The sun continued to beat down on the human beings by the lake, even as it settled down the sky, deepening from searing white to boiling gold. But the day was undoubtedly waning, and none of the human beings had planned to sleep in the forest, so they started to gather their trash and pocket their trinkets. After some lazy milling around the rubbish bins, they formed a column (the Amazon leading the company of cousins, her nine-year-old lieutenant struggling to seem dignified and pert as she attempted to match pace, and the other two hopelessly tumbling after them) and filed down the gravel path to the parking lot. The aunt (walking ahead of the visitor and his female relatives) was talking to her husband on the phone, while she dodged the horn-like roots and glinting webs that encroached ambitiously into their tidy path.
“We’ll be home soon, just heading out to the parking lot. Yeah. Yeah, oh, no, he had fun, too. Yeah, we’ll have to tell Janice about it. I think she and Curt – no, no I think so. Oh, I don’t know why you would think that. Of course! It could – well, yeah, sure. No, not really. I guess – yeah. Yeah, I’d say it was. Sure, sure.”

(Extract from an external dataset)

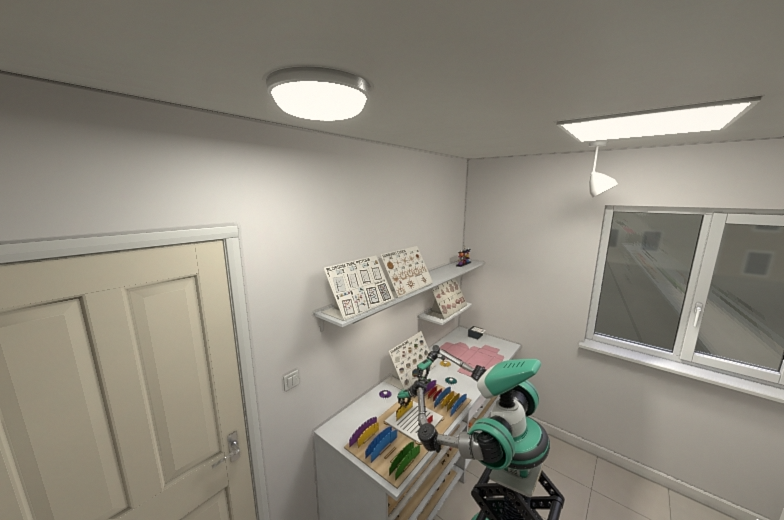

She nimbly stepped over a branch that had plunged into the little path, holding the phone aloft, and brushed away a fresh strand of spider thread, before returning to the conversation.
“Well, all in all, it was a lovely day. We had all had a great time. I think we should come here without the kids. It’s such a chilling little place… What? I did? I did not. I did. Ha! Well you know I meant to say cheerful. Ha! What a thing to say!”
At the end of the throng was her nephew. Men over twenty-five rarely enjoy being carted with their cousins on play dates, and he was eager to get back to his home, far from their voices and empty thoughts, where he could make some coffee, turn on the air conditioning, lock the doors, and read a book. All by himself.